The “fiscal cliff” was created by Bush. Bloomberg: “…Republicans were concerned that they couldn’t bring on enough Democrats to pass it. So they resorted to reconciliation, the same parliamentary maneuver Democrats would use in 2010 to pass a health-care law.
While that allowed Republicans to get around a threatened filibuster, Senate rules don’t allow bills passed by reconciliation to create deficits more than 10 years in the future. Thus, the 10-year expiration date. ‘Everyone understood that it was 10 years with a wink,’ says Democrat Tom Daschle, then-Senate minority leader.”
Krugman v. DeMarco
NYT’s Paul Krugman slams FHFA’s Ed DeMacro: “Reducing the [debt] burden on Americans in financial trouble would mean more jobs and improved opportunities for everyone … the obvious place to provide debt relief is on mortgages owned by Fannie Mae and Freddie Mac … But Edward DeMarco, the acting director of the agency that oversees Fannie and Freddie, refuses to move on refinancing … He claimed that the plan, while improving his agency’s financial position thanks to subsidies from the Treasury Department, would be a net loss to taxpayers — a conclusion not supported by his own staff’s analysis…”
CAP’s John Griffith proposes solution for Treasury to overcome DeMarco’s opposition: “…the Treasury Department should bite the bullet and pay the full cost of principal reductions at Fannie and Freddie through the Home Affordable Modification Program. There are two ways Treasury can accomplish this. Based on current program rules, Treasury covers between 18 cents and 63 cents on each dollar of forgiven through the program’s Principal Reduction Alternative. If the Federal Housing Finance Agency were to ratchet that number up to 100 cents on the dollar for certain Fannie- and Freddie-backed loans, then its cost concerns would no longer be an issue.

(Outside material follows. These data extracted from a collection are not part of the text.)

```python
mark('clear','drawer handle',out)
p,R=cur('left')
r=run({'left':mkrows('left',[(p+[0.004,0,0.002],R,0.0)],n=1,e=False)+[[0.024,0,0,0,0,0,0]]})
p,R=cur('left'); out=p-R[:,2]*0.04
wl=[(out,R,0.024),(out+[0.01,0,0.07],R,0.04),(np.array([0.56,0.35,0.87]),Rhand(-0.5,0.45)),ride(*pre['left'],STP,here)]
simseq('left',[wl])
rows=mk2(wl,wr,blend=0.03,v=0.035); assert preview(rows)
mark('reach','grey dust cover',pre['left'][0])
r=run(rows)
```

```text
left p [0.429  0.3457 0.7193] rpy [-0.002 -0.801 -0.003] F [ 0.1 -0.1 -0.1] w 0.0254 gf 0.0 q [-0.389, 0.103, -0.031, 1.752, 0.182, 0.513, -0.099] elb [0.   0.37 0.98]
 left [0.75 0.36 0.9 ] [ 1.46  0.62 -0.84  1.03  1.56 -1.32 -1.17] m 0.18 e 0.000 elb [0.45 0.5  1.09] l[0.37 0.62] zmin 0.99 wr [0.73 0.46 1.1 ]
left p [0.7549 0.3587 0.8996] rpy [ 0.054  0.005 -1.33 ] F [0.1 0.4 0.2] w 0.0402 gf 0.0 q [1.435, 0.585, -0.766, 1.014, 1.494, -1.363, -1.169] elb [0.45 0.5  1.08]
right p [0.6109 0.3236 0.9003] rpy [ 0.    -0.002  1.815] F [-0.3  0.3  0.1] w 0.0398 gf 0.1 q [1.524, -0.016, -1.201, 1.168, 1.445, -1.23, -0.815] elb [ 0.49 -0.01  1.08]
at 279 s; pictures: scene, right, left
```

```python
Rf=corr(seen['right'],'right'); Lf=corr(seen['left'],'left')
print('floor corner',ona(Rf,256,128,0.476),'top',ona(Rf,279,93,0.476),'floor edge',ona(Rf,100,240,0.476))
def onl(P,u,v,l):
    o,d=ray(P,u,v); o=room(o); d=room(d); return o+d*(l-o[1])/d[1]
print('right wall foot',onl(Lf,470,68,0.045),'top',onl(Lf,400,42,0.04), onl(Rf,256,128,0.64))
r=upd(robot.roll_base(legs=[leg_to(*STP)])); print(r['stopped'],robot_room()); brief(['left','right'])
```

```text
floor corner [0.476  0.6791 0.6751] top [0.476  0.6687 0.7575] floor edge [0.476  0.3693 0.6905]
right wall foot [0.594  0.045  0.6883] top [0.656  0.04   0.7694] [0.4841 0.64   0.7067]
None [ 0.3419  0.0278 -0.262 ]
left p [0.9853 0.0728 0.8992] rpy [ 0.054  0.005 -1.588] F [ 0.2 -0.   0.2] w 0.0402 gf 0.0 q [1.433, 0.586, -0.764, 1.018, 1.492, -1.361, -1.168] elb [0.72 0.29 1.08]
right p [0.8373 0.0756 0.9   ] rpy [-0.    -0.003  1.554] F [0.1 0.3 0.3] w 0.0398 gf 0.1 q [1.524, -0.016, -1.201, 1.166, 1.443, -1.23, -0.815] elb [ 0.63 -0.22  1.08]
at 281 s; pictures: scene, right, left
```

Alternatively, Treasury could just use funds from the standard Home Affordable Modification Program to pay off in full any amount that would otherwise be set aside as forbearance in Fannie and Freddie’s existing standard for this program.”
Fraudulent mortgage robo-signing firm settles in MO. AP: “Missouri has reached a settlement with a mortgage-services company over criminal accusations that the company had used fake signatures on documents to speed the processing of home foreclosures … Lender Processing Services, the parent company of DocX, will pay Missouri $1.5 million and reimburse the attorney general’s office $500,000 for the cost of the investigation … Lender Processing Services also agreed to cooperate with [AG Chris] Koster’s continuing criminal investigation of the former DocX president, Lorraine O. Brown.”
Bank of America subpoenaed in Libor investigation: “Bank of America said it’s cooperating with regulators and that it has been named as a defendant, along with other Libor- setting banks, in lawsuits from investors who may have incurred losses on assets tied to the benchmark.”